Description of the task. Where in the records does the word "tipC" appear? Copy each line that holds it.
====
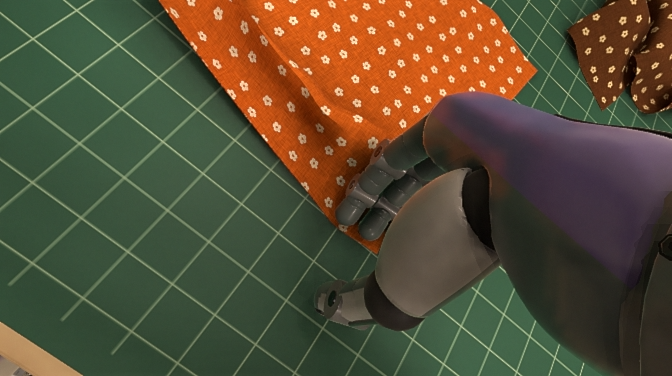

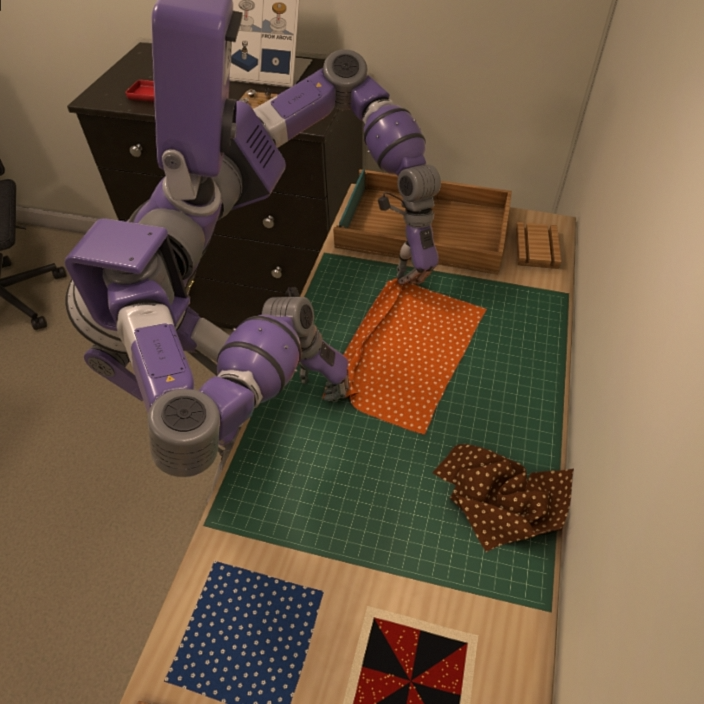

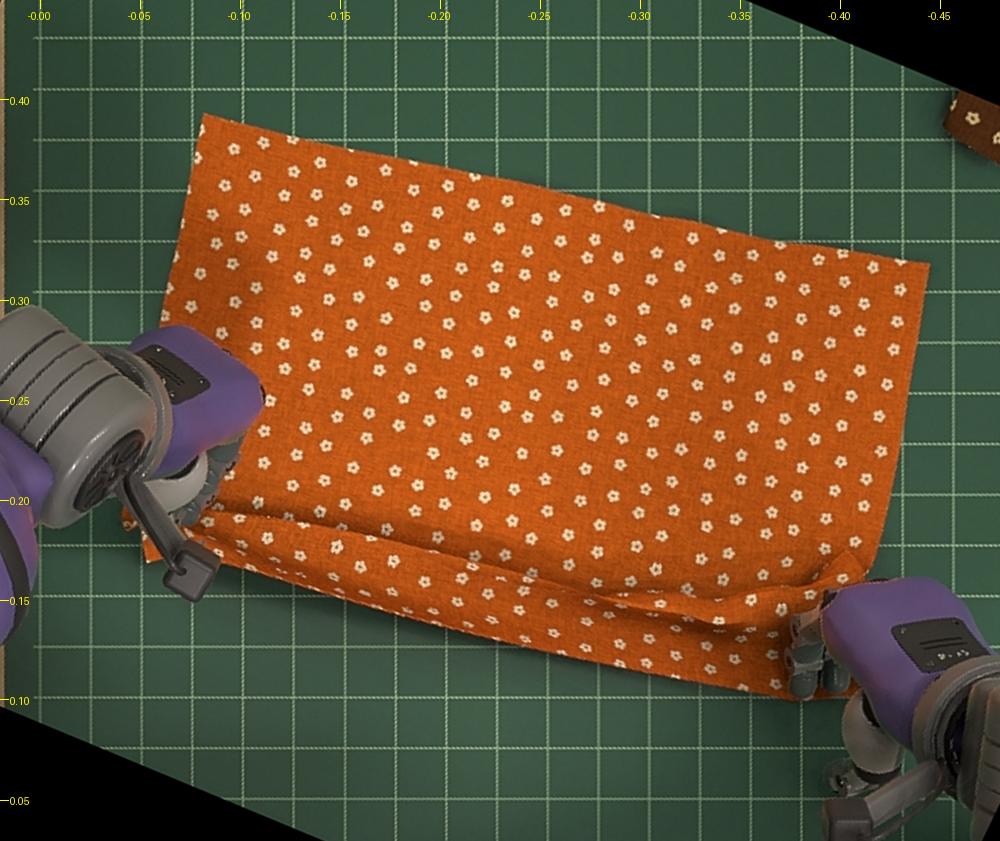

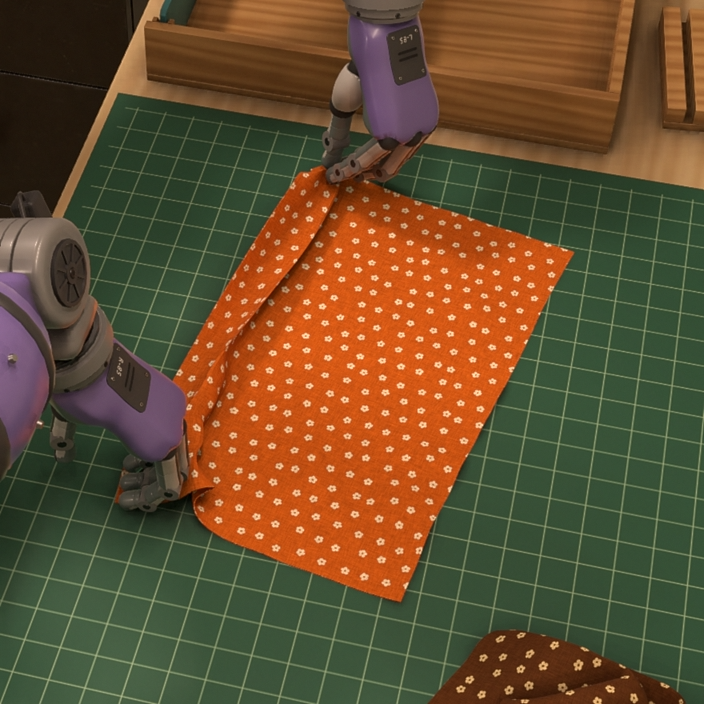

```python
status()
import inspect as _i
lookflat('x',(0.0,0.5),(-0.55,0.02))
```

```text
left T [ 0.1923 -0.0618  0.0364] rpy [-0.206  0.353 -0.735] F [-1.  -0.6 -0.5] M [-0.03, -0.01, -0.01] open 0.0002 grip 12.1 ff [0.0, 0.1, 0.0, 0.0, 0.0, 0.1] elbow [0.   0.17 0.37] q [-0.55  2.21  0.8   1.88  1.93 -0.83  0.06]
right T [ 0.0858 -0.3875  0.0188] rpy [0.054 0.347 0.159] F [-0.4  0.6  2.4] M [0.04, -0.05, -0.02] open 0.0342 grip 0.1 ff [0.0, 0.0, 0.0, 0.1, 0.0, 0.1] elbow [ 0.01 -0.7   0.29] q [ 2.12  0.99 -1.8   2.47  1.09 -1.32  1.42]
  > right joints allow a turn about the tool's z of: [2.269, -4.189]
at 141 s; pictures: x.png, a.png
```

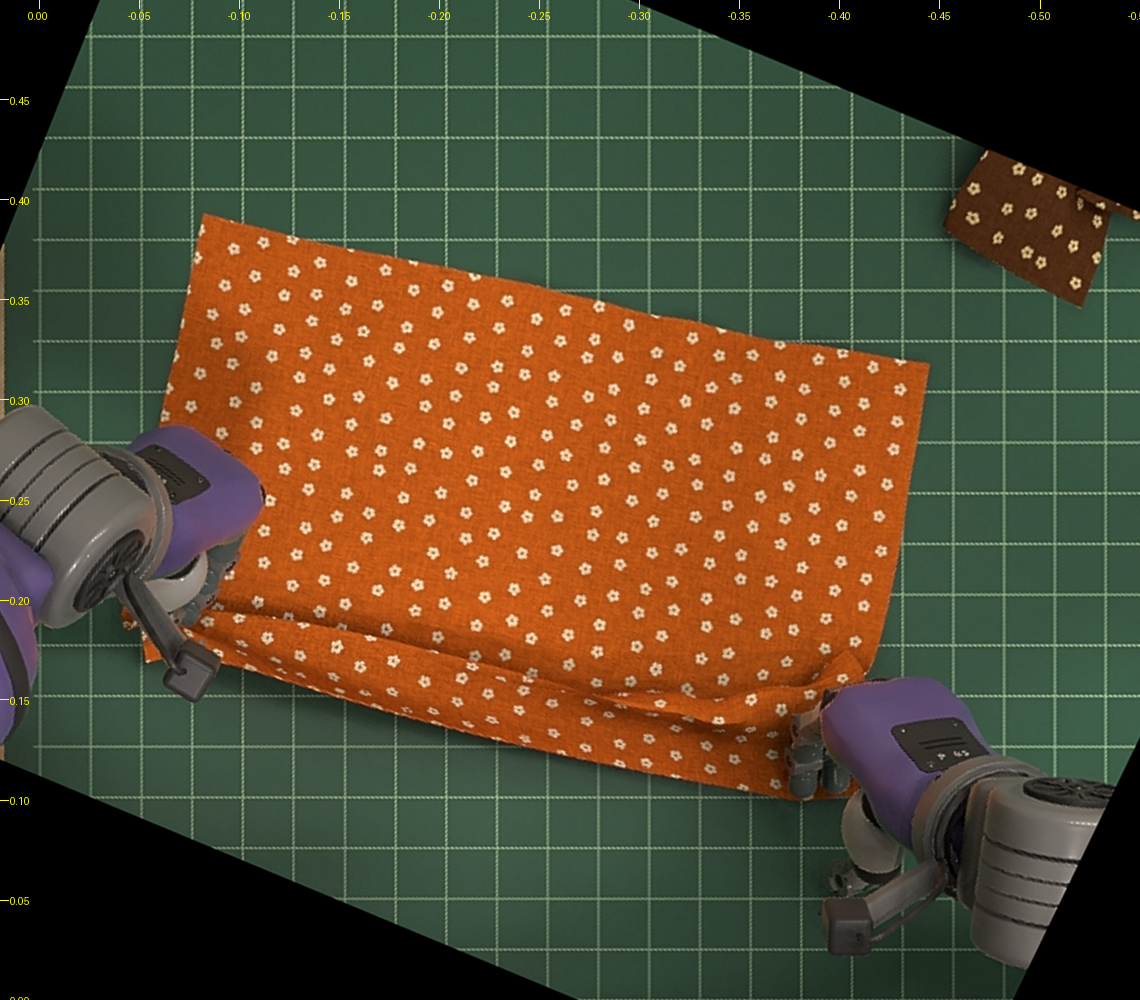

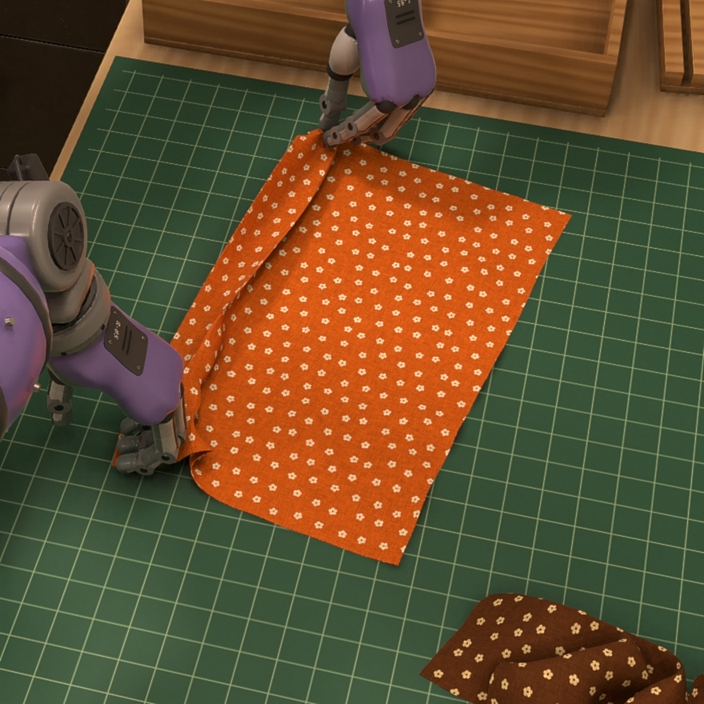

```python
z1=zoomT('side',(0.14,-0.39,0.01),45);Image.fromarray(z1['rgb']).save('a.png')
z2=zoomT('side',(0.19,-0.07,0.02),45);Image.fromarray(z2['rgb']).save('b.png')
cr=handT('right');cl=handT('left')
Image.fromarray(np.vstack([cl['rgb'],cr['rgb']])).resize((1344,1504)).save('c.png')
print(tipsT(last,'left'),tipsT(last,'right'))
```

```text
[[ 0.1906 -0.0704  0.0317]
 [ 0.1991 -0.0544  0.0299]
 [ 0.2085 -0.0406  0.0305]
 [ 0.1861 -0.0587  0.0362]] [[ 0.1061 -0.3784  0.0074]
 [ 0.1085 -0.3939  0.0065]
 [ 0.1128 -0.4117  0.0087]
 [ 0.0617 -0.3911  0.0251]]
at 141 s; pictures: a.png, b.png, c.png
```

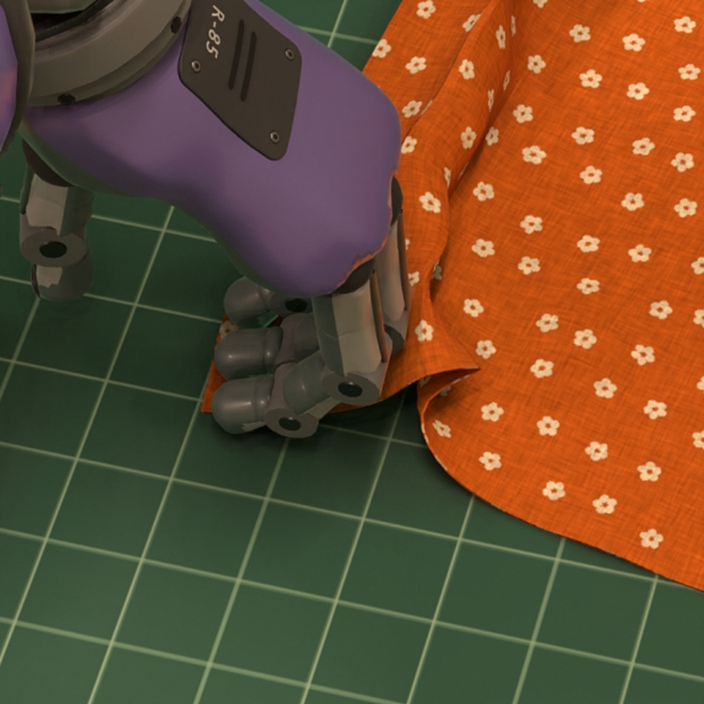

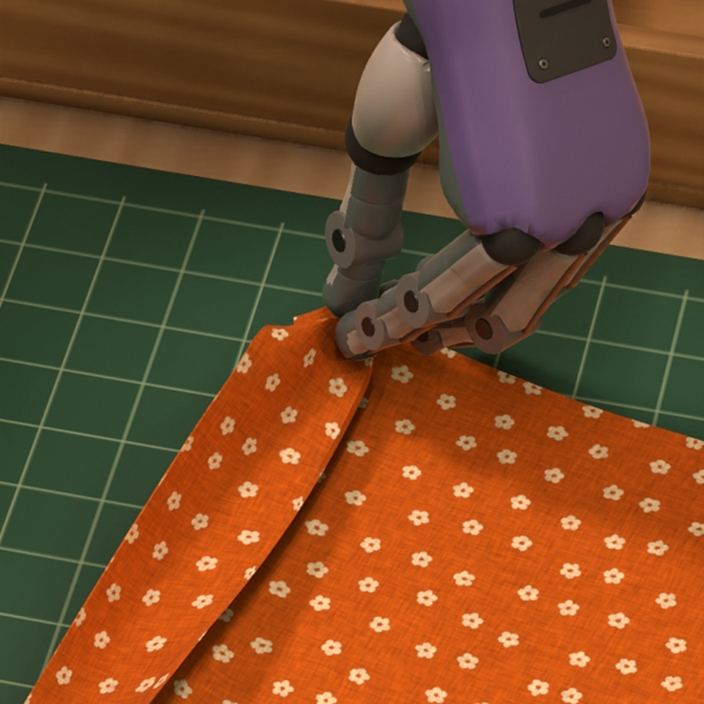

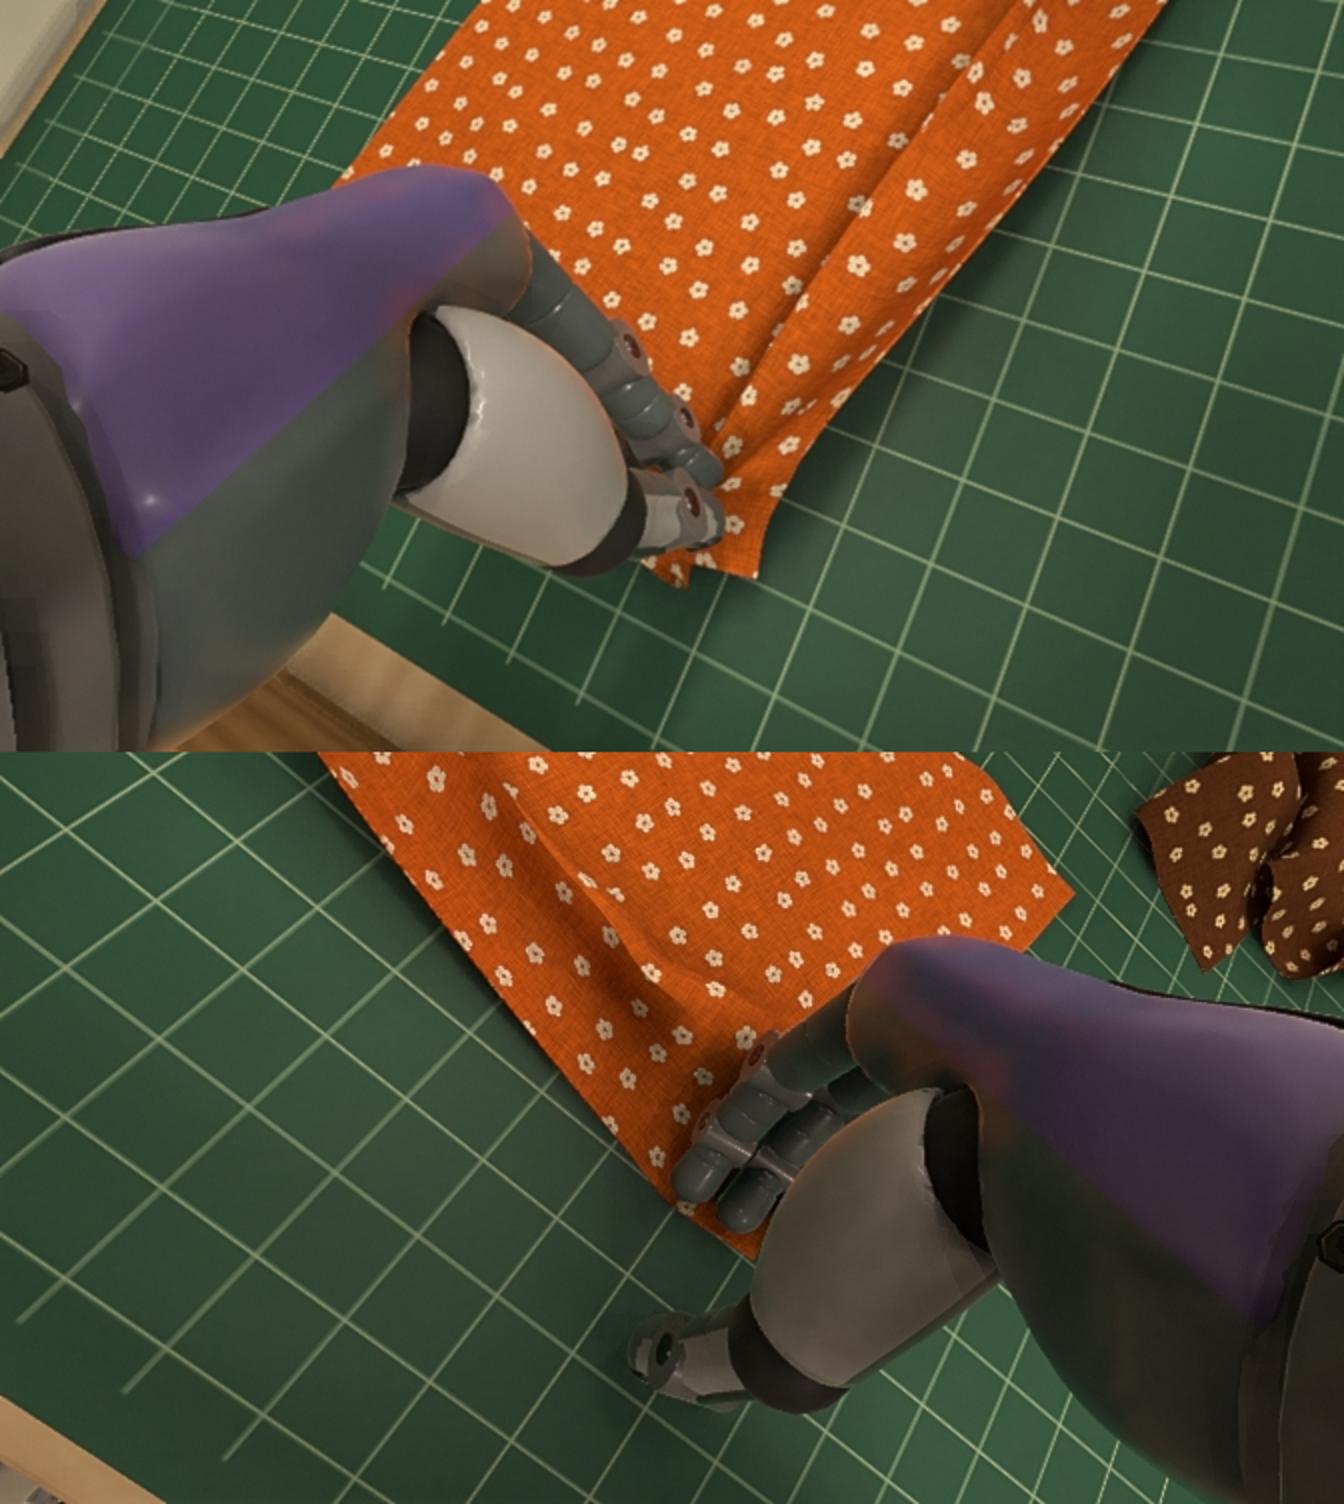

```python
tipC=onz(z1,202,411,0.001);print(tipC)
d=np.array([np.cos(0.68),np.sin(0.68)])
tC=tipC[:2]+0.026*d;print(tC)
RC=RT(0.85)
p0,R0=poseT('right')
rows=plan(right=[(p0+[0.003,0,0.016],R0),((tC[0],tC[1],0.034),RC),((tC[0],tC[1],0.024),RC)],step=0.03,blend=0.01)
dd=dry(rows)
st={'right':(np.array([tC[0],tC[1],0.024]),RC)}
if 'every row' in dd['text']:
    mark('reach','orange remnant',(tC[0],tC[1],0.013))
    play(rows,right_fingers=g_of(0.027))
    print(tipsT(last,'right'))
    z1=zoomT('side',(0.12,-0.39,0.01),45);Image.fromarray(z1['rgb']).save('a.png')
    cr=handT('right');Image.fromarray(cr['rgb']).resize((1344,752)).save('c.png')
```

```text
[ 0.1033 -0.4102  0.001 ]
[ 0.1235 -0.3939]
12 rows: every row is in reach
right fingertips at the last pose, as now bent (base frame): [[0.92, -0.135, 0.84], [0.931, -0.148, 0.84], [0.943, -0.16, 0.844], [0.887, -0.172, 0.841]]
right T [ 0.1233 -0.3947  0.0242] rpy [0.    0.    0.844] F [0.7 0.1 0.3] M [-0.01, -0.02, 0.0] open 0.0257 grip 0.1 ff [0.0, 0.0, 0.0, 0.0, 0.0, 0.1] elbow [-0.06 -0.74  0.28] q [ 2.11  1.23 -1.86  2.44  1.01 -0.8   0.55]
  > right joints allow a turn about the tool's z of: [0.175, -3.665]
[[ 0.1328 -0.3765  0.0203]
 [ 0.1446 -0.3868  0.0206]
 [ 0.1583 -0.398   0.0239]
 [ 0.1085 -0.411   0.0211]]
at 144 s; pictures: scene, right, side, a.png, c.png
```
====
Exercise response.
tipC=onz(z1,202,411,0.001);print(tipC)
tC=tipC[:2]+0.026*d;print(tC)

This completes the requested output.